Materials and methods: The first technique was implemented using the freely available software RapidMiner to classify the reports according to their general layout: ‘semi-structured’ and ‘unstructured’. The second technique was developed using the open source language engineering framework GATE and aimed at the prediction of chunks of the report text containing information pertaining to the cancer morphology, the tumour size, its hormone receptor status and the number of positive nodes. The classifiers were trained and tested respectively on sets of 635 and 163 manually classified or annotated reports, from the Northern Ireland Cancer Registry.

Results: The best result of 99.4% accuracy – which included only one semi-structured report predicted as unstructured – was produced by the layout classifier with the k nearest algorithm, using the binary term occurrence word vector type with stopword filter and pruning.
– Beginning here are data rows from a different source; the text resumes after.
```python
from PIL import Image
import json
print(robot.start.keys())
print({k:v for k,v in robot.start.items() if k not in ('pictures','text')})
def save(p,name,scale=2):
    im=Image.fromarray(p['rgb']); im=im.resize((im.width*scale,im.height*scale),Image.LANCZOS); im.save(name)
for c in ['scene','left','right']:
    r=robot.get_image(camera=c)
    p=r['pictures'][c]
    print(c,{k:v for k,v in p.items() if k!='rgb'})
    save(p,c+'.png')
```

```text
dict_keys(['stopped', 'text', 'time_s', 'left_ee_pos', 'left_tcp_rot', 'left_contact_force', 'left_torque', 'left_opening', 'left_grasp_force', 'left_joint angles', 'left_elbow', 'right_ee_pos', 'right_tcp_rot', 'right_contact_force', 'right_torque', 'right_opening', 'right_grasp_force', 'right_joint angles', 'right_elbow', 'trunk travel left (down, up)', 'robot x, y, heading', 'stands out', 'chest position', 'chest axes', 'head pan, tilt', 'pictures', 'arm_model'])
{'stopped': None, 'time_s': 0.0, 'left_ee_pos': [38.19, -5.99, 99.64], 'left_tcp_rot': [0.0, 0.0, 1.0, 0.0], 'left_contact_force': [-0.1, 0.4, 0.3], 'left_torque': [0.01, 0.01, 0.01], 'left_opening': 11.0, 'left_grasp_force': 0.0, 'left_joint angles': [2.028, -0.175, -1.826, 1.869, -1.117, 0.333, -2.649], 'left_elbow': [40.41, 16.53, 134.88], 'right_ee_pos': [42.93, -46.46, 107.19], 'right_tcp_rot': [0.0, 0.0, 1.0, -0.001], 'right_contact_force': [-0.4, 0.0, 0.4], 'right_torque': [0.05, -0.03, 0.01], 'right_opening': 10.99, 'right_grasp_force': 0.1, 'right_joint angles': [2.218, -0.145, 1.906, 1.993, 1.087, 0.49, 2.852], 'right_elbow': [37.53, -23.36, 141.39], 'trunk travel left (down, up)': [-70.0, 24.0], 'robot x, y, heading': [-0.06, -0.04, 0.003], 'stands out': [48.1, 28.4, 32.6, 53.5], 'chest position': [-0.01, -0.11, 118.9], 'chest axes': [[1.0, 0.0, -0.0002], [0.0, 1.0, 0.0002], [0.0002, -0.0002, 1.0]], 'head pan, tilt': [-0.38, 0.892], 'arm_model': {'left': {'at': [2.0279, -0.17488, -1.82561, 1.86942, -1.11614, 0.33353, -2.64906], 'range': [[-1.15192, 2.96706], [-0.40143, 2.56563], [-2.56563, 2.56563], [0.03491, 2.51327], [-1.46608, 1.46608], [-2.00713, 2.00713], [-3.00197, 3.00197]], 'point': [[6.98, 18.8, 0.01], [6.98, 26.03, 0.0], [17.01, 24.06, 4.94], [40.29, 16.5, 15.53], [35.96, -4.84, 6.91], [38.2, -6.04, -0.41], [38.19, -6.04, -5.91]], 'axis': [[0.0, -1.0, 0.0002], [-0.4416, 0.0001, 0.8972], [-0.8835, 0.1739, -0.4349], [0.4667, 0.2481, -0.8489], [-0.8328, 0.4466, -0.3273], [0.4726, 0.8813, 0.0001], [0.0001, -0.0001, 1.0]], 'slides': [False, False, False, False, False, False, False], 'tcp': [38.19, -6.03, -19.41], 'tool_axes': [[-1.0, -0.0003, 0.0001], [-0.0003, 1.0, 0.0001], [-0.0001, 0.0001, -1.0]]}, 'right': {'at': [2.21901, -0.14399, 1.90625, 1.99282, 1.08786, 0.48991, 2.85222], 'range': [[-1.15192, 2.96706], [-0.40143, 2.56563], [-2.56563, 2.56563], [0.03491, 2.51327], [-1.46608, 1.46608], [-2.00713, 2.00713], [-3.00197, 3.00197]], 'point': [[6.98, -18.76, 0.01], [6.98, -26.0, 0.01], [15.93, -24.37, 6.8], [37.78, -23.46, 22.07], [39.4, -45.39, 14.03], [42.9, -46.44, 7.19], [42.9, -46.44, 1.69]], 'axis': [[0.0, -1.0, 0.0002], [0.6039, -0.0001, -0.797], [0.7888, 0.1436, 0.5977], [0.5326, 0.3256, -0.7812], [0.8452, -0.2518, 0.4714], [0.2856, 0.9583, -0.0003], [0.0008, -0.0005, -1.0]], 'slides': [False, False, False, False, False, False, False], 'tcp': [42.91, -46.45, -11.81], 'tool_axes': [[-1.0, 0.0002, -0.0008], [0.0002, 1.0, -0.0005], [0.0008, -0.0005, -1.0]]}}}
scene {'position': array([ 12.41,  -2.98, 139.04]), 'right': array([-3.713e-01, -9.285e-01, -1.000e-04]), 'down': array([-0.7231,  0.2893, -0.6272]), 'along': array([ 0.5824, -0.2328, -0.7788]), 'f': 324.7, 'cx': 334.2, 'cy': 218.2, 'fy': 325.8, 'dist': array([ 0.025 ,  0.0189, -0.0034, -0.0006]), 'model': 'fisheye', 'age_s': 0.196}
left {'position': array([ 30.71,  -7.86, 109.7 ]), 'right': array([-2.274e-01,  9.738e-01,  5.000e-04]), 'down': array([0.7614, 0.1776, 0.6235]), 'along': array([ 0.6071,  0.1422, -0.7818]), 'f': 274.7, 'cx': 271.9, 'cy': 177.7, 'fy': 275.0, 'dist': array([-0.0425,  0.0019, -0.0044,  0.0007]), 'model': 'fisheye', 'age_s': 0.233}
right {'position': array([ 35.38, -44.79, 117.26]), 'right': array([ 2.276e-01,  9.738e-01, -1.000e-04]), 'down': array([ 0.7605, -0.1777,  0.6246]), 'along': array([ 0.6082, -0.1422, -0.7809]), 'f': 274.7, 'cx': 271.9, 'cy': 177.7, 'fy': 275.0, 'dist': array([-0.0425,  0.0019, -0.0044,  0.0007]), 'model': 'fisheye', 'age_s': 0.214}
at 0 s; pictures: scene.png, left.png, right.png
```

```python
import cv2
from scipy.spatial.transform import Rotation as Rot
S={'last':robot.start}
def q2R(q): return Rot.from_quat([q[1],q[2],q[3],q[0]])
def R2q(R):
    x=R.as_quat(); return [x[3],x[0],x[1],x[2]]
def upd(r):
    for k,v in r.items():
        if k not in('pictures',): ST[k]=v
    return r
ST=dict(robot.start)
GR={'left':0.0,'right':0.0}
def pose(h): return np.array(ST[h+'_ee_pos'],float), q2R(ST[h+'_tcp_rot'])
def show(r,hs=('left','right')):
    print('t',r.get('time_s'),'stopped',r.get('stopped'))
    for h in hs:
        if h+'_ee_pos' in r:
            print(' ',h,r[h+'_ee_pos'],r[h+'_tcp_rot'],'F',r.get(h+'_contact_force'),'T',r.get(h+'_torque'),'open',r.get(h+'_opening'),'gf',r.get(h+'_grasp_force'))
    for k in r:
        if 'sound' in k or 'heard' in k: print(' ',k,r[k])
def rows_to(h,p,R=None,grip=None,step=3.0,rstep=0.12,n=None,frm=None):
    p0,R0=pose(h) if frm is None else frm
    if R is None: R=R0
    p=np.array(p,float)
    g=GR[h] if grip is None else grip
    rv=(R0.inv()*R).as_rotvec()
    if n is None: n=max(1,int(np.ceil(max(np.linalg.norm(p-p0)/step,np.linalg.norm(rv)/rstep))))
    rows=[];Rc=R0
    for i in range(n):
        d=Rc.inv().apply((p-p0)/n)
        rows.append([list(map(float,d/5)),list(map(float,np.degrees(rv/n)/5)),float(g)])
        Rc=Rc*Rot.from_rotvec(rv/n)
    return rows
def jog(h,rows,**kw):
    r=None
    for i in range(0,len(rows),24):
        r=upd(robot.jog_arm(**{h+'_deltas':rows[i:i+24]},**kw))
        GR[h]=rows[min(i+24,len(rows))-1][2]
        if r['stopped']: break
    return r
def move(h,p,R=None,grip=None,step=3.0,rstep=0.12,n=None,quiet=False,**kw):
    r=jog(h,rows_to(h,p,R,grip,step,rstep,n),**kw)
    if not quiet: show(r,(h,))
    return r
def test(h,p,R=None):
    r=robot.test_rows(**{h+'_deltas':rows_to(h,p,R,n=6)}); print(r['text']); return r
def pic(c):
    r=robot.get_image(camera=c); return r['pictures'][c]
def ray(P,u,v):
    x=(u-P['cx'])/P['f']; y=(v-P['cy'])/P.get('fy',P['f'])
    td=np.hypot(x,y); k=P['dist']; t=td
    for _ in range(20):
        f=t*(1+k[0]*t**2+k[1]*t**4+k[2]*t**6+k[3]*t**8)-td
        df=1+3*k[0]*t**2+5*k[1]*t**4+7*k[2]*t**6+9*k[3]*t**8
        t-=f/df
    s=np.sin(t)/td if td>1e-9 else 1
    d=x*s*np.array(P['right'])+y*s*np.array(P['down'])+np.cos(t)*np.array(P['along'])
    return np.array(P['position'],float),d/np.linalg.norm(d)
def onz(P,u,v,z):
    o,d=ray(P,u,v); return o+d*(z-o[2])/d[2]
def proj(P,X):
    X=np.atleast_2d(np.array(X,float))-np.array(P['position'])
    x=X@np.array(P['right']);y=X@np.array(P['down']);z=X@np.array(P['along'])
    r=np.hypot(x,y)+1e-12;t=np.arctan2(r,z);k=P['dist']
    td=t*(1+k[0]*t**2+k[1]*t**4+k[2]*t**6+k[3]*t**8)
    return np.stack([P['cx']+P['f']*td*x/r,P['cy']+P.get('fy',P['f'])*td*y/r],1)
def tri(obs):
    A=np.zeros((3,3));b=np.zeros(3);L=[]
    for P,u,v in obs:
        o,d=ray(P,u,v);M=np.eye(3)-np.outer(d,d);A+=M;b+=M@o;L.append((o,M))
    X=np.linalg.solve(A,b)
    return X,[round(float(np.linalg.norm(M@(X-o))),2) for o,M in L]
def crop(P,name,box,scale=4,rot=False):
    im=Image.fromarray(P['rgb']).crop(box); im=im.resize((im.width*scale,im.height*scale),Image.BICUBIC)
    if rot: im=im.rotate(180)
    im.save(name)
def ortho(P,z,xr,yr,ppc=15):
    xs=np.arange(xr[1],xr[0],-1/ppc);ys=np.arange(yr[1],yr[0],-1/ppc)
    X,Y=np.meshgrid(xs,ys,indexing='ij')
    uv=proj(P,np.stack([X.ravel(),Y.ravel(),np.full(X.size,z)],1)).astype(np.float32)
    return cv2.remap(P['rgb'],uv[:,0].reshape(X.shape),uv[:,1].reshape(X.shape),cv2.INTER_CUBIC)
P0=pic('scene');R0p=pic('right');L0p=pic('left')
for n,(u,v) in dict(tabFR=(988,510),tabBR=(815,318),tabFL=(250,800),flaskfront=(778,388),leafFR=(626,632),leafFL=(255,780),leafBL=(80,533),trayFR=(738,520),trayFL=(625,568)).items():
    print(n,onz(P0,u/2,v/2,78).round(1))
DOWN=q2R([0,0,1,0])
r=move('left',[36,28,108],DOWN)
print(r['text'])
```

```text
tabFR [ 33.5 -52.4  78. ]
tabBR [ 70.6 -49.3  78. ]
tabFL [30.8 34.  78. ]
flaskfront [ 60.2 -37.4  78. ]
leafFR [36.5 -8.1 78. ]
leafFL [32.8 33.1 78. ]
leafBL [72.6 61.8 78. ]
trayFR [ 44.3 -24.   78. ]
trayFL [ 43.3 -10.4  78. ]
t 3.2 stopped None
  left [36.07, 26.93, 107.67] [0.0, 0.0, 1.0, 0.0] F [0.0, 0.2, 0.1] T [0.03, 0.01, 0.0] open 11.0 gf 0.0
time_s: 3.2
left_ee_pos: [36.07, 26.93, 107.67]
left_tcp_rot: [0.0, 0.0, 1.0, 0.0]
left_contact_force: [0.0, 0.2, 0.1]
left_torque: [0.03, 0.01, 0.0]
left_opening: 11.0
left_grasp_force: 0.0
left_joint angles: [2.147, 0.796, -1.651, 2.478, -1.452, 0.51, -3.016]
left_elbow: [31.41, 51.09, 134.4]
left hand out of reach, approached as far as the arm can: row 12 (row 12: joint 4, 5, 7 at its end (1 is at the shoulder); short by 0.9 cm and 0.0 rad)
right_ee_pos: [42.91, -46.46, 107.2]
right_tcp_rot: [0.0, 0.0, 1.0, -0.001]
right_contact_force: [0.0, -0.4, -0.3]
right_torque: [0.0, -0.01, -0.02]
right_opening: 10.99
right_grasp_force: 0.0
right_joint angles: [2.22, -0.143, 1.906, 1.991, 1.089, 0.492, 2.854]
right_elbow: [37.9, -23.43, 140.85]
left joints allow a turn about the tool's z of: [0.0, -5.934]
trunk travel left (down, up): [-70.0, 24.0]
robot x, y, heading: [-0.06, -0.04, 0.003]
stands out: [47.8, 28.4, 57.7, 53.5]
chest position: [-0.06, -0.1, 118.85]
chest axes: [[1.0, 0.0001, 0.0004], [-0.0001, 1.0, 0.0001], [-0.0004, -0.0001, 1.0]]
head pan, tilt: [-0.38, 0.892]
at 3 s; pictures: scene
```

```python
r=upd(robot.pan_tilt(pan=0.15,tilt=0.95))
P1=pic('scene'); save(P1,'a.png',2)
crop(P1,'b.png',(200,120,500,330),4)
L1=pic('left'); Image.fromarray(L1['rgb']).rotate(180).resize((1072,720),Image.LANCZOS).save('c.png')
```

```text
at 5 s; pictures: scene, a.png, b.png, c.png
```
For chunk recognition, the best results were found using the PAUM algorithm with the same parameters for all cases, except for the prediction of chunks containing cancer morphology. For semi-structured reports the performance ranged from 0.97 to 0.94 and from 0.92 to 0.83 in precision and recall, while for unstructured reports performance ranged from 0.91 to 0.64 and from 0.68 to 0.41 in precision and recall. Poor results were found when the classifier was trained on semi-structured reports but tested on unstructured.

Conclusions: These results show that it is possible and beneficial to predict the layout of reports and that the accuracy of prediction of which segments of a report may contain certain information is sensitive to the report layout and the type of information sought.